There is no way I couldn't tell him and have a scan?

With our first I had to wait until 9pm as we had his mum staying and needed to wait till she was in bed and that felt like a lifetime.

Wasn't he suspicious? Were you hiding your vits?

Rubyrecka · 16/07/2021 22:16

Wow that's disgusting!!! I'm not surprised he's on the couch I'd be out the door.

PotteringAlong · 16/07/2021 22:22

You’re lucky your marriage isn’t over: yes, you are completely and utterly in the wrong.

KitKatKong · 16/07/2021 22:55

You should book a private scan as an apology so he can see the baby and properly apologise to him. My husband would quite rightly be furious.

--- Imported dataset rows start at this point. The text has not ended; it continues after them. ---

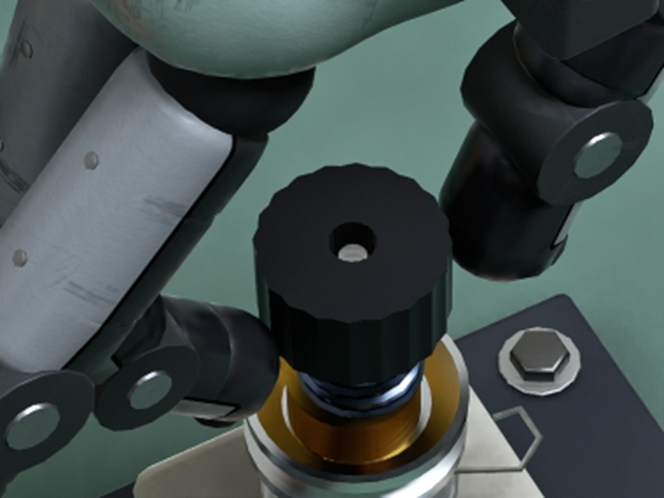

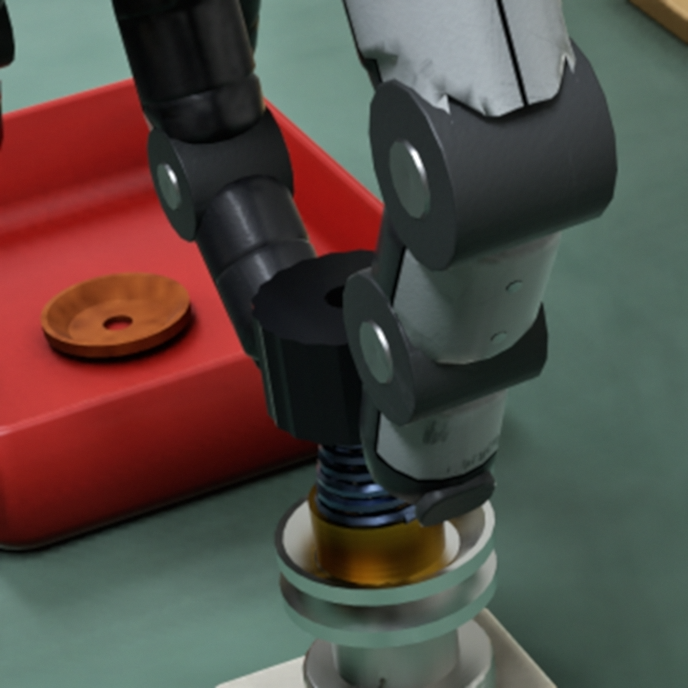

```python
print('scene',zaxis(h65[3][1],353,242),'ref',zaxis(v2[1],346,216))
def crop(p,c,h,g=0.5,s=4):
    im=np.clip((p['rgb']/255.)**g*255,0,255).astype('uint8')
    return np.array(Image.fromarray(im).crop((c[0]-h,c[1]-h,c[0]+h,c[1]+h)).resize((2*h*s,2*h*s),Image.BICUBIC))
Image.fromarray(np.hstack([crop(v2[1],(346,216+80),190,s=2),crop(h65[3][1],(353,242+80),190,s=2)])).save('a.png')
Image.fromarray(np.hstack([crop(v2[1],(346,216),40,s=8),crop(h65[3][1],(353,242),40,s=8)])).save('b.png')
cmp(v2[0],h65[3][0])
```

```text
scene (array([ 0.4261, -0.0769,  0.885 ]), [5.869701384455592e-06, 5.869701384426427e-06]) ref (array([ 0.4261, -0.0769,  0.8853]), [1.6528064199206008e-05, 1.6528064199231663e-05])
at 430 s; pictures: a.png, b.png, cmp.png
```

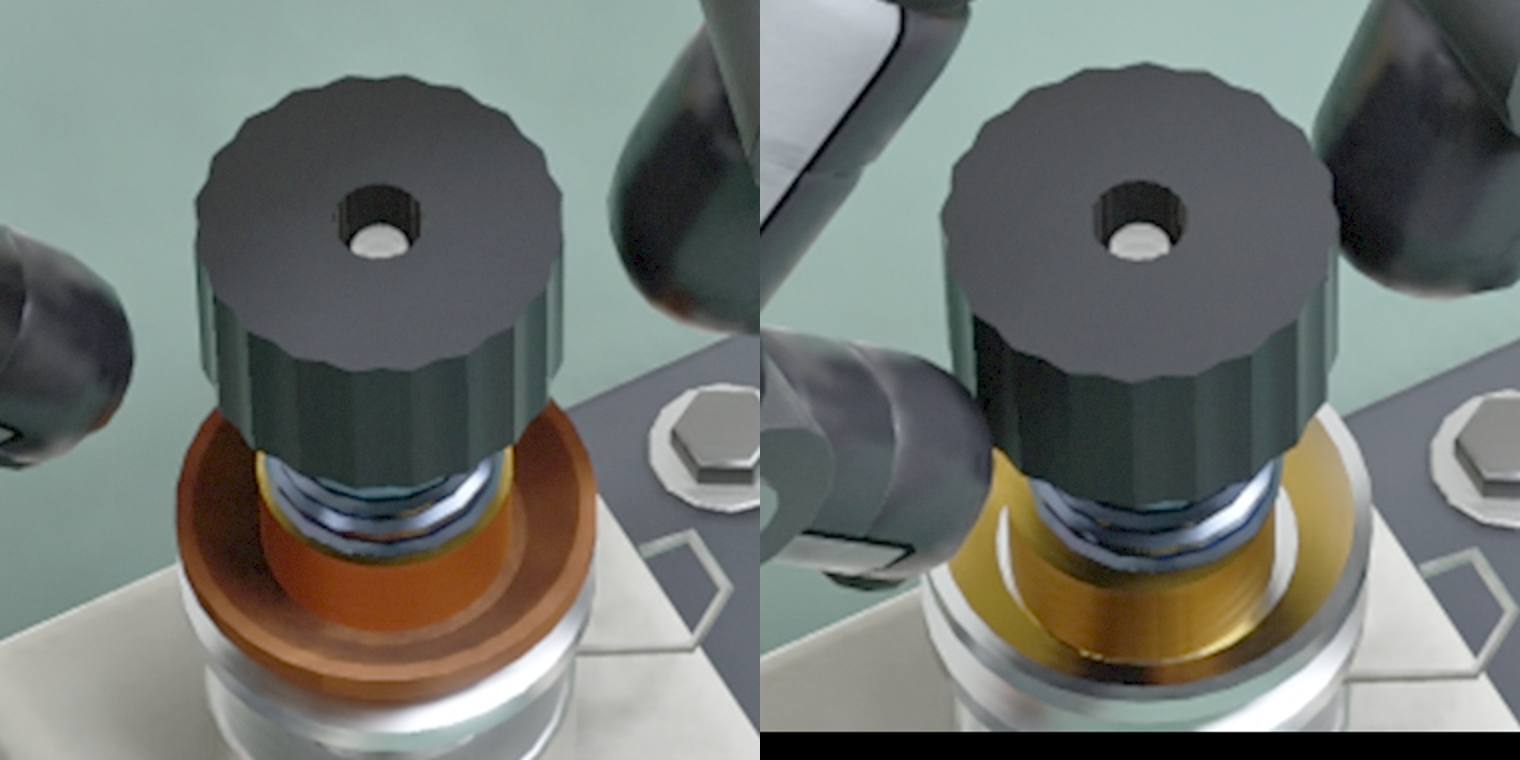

movingadviceneeded · 16/07/2021 23:03
Biscuit
Youvegotafriendinme · 16/07/2021 23:15

I can’t believe this is genuine. Not even for a second. Hmm

SmidgenofaPigeon · 16/07/2021 23:19

Ok.

aliasname · 16/07/2021 23:27

Were you very anxious about getting pregnant? I can understand being scared to tempt fate if you were worried about it.

Your husband is the person you should be able to share your worries and fears with ~ if anything had gone wrong he would hopefully be your main support. Do you share other problems with each other?